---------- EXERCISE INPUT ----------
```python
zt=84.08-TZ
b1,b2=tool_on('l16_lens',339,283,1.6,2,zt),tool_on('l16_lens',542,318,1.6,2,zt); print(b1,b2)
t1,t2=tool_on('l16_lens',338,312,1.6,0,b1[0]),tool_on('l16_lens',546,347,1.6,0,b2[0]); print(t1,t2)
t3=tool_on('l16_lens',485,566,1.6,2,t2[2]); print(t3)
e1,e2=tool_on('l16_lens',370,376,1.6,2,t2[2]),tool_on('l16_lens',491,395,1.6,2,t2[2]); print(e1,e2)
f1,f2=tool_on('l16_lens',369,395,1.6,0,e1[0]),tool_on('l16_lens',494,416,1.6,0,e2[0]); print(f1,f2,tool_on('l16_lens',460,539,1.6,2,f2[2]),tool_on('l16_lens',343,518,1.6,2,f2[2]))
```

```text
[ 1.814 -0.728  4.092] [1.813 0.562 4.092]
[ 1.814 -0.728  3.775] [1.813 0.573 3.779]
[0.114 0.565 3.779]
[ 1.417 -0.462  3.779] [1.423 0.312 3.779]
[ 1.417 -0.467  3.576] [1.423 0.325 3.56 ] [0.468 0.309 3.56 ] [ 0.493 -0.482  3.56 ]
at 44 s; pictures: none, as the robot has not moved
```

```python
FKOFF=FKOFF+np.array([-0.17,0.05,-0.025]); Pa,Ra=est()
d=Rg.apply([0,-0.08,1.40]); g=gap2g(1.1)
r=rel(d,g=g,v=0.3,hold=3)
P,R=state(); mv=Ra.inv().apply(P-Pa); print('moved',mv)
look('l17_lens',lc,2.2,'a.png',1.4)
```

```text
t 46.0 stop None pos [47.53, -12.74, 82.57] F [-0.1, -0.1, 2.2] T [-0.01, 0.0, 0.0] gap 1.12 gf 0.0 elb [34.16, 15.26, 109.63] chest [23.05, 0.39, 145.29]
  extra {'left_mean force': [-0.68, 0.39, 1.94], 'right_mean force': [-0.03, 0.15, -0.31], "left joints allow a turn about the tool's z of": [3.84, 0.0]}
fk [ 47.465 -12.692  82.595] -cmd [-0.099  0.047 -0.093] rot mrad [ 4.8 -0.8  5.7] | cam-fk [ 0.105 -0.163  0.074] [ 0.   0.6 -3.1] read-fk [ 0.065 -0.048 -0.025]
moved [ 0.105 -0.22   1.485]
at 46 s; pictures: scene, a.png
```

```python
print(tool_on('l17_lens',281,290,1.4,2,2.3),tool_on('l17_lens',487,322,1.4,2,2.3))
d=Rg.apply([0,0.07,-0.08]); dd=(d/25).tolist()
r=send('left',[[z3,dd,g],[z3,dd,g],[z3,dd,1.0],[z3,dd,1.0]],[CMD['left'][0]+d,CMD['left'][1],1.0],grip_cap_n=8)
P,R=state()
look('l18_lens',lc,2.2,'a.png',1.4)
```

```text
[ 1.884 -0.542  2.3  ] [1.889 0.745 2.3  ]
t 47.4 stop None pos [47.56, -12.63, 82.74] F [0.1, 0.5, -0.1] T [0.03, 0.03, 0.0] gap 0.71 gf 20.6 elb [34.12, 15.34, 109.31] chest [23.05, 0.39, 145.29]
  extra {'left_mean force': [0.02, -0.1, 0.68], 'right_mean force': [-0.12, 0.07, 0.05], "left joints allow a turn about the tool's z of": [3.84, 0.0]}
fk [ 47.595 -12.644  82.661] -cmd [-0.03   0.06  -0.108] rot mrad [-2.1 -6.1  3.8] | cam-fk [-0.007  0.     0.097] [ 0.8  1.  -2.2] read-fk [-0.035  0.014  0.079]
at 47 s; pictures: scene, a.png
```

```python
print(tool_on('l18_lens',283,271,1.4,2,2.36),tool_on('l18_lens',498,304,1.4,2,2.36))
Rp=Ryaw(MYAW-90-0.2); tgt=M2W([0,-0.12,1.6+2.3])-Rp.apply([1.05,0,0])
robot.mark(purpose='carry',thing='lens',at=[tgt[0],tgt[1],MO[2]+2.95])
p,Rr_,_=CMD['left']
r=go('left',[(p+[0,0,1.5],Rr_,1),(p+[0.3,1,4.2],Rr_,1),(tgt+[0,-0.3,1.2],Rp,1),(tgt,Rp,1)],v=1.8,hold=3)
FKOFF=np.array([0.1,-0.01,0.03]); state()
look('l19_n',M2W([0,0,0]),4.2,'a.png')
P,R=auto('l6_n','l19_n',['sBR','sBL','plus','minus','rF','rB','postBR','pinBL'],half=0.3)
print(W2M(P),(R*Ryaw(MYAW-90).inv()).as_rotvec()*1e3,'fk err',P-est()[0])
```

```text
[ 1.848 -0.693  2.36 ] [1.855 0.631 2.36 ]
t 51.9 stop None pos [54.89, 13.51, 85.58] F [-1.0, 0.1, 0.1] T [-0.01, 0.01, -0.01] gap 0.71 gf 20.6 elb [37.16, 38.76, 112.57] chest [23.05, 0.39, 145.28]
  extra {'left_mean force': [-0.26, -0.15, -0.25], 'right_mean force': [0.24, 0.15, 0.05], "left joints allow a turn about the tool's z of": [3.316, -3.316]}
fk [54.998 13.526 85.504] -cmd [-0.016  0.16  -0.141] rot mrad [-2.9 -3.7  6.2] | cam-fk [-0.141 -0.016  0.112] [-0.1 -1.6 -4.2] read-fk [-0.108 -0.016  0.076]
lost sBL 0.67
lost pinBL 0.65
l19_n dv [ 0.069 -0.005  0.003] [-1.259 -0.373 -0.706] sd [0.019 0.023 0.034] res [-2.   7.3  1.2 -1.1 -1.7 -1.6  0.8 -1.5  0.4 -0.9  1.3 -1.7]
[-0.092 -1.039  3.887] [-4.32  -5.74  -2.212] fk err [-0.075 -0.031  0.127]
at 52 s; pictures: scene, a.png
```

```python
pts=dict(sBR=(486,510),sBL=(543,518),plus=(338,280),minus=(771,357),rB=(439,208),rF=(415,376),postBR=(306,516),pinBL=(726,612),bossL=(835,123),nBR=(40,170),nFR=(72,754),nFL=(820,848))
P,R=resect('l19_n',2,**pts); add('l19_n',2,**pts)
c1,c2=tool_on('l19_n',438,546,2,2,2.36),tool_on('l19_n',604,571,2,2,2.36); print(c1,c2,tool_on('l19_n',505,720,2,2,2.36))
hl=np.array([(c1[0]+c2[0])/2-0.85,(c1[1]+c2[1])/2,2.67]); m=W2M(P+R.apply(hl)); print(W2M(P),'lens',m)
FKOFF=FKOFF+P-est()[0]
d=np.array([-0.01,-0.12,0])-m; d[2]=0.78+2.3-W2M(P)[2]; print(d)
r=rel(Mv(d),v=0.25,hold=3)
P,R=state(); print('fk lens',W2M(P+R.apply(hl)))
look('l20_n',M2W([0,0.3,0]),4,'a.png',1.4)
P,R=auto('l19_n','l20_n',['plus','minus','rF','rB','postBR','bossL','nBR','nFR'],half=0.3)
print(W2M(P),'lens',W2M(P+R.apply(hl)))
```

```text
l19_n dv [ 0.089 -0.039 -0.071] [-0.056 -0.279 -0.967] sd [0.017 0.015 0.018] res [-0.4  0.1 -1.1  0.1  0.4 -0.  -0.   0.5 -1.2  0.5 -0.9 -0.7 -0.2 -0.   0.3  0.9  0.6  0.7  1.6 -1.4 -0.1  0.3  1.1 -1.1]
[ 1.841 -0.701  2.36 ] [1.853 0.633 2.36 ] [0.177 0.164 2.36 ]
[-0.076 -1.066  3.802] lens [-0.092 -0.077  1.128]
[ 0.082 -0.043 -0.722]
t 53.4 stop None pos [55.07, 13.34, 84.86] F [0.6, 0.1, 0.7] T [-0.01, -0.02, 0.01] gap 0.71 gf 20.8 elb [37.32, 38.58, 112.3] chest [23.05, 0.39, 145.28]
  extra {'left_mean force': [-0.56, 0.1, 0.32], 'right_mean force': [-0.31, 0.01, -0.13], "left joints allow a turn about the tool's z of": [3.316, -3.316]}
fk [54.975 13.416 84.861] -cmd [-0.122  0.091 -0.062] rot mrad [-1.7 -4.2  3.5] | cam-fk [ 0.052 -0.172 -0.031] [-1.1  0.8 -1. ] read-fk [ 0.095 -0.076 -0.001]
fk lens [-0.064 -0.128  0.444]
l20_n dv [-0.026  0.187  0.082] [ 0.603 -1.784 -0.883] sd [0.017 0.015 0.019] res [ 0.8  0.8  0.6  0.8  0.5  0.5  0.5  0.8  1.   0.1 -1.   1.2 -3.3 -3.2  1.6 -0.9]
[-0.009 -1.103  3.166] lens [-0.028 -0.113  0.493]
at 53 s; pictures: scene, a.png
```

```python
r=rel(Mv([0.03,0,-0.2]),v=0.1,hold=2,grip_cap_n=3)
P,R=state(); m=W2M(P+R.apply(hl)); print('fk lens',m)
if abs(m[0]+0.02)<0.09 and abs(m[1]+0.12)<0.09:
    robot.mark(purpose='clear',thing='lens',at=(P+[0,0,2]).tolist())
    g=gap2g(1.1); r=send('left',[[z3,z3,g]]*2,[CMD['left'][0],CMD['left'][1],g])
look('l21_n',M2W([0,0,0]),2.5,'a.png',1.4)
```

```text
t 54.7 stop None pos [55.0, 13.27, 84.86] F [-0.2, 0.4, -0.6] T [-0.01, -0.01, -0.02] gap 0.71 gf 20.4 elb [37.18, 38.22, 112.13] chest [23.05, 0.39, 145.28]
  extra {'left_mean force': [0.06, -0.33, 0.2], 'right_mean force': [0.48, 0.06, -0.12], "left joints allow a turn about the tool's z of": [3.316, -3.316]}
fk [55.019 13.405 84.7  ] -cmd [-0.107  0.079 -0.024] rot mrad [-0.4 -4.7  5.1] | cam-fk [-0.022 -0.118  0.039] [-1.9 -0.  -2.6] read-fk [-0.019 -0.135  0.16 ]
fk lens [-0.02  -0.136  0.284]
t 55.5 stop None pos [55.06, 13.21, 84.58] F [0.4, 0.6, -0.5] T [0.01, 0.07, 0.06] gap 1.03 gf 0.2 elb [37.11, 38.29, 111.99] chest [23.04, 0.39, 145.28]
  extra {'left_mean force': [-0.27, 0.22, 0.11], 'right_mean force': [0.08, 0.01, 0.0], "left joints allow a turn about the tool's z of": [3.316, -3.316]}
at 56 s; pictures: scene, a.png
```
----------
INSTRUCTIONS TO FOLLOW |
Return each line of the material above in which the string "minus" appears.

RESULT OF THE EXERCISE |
P,R=auto('l6_n','l19_n',['sBR','sBL','plus','minus','rF','rB','postBR','pinBL'],half=0.3)
pts=dict(sBR=(486,510),sBL=(543,518),plus=(338,280),minus=(771,357),rB=(439,208),rF=(415,376),postBR=(306,516),pinBL=(726,612),bossL=(835,123),nBR=(40,170),nFR=(72,754),nFL=(820,848))
P,R=auto('l19_n','l20_n',['plus','minus','rF','rB','postBR','bossL','nBR','nFR'],half=0.3)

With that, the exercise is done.